Today is the last day of the world – at least the world as we know it. Millions of people around the globe are celebrating the end of the old ‘I win, you lose’ paradigm and the beginning of a new, evolved consciousness. To get a glimpse of what that new paradigm might look like, we need to look no further than what happens when people make music together.
Psychologists at the Max Planck Institute for Human Development in Berlin, Germany, and the University of Salzburg, Austria, wished to examine whether our brains act “in tandem” with others when we’re engaged in a common purpose. Although some research had been done with functional magnetic resonance imagery, no one before had examined simultaneous brain-wave activity between people carrying out the same task together.
The German scientists were inspired by recent studies examining the brain-wave rhythms between two people when they socially interact, demonstrating that one type of brainwave rhythm was associated with independent behavior, while another brainwave rhythm showed up and was shared by both parties when the behavior was coordinated.
Meeting of minds
The German and Austrian scientists decided to study the brain activity of pairs of guitarists playing a short melody together to see to what extent cortical activity is synchronized between people when they are playing the same music. The scientists placed an EEG cap on each of the musicians as they played together as a group and recorded each individual’s brain activity.
Using special algorithms to analyze the brain activity of each person individually and in relation to his partner, the scientists found that the brain waves of each pair were highly synchronized and “in phase” – that is, the waves peaking and troughing at certain key moments, when they were practicing setting the tempo with a metronome and then when they began their coordinated play.
In fact, entire areas of the brain had synchronized patterns, with the frontal and central regions the strongest, but the temporal and parietal regions also showing high synchronization in at least half the guitarist pairs. The parietal regions govern our sense of self in space, and in this instance, the synchrony suggests a move toward oneness. These results demonstrate that we move beyond the self when we are working to create something together.
Different parts
Recently, the scientists took this one step further, examining the brain activity of various pairs of guitar players performing a piece of music with two different parts. Their aim was to discover whether brain waves would synchronize even if the guitarists weren’t playing the same notes.
If so, this would mean something untoward: the brain waves of the musicians weren’t similar simply because they were engaged in an identical activity. It would mean that our brains synchronize to aid the coordinated activity of any interaction.
To test this, the scientists paired off 32 guitarists who’d been attached to electrodes, and then asked them to play the Sonata in G major by Christian Gottlieb Scheidler 60 times. Each member of each duet was given a different part, with one given a leading role, and other given the role of ‘follower’. In every other way, they were to start at the identical time and play according to the same tempo.
When analyzing signals from the electrodes of each pair, the scientists discovered that whenever the musicians had to coordinate their playing, the networks of brain signals formed between the two brains.
The impulse of action seemed to be controlled by the coordinated activity of the pair.

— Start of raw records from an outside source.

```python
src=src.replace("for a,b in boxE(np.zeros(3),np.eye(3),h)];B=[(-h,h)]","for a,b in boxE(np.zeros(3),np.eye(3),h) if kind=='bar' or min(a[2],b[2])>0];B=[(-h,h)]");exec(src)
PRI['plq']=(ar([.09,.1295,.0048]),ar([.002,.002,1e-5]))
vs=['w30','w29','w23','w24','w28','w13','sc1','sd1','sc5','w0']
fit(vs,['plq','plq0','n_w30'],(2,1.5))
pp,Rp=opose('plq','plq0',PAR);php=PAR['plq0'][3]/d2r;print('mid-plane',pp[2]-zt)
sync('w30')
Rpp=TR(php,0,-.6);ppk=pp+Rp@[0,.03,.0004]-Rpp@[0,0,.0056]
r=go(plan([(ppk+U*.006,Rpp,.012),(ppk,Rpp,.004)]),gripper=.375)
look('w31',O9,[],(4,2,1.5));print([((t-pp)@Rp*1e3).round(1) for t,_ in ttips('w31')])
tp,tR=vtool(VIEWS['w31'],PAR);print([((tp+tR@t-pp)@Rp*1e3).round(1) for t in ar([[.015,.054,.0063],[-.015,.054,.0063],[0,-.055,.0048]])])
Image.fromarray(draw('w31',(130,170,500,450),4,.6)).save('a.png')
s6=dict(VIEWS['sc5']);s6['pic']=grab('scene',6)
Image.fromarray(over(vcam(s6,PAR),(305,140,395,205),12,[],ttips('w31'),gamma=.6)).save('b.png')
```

The Max Planck Institute scientists believe that these networks between brains occur whenever people do things together for a common purpose. ‘Different people’s brain waves also synchronize when people mutually coordinate their action in other ways, such as during sport, or when they communicate with one another,’ the scientists said.
Group resonance
From a scientific point of view, the true power of leaving our small space of individuality and coming together as a group stems from a collective resonance effect. Just as brain-wave entrainment can occur between two individuals, so it also gets established between group members working together. The electrical activity of each individual in the group begins to resonate on a common wavelength — a choir perfectly in tune. Like a coherent group of electrons that begins to vibrate as one giant electron, the group creates a resonance that magnifies the individual effect.
Whenever people do things together in a synchronized fashion, their brain waves must follow suit. Brain-wave synchronization may even help to maintain interpersonal relations between people, given that they play such a vital role in early social development. Like a jazz group working together as a superorganism to produce a common sound, we get on each other’s wavelength whenever we’re working together to produce a common result.
This offers proof of the old adage that there is power in numbers and also explains why we feel something extraordinarily akin to magic in groups working for a common purpose. We move outside our own individuality and into the space of the Bond.
Scientists now understand that neurons become more efficient and operate as a unit when they are repeatedly and persistently stimulated together: neurons that fire together wire together. What may be also true is that people who fire together wire together.
May your Bond with each other make beautiful music together from today onward and through 2013.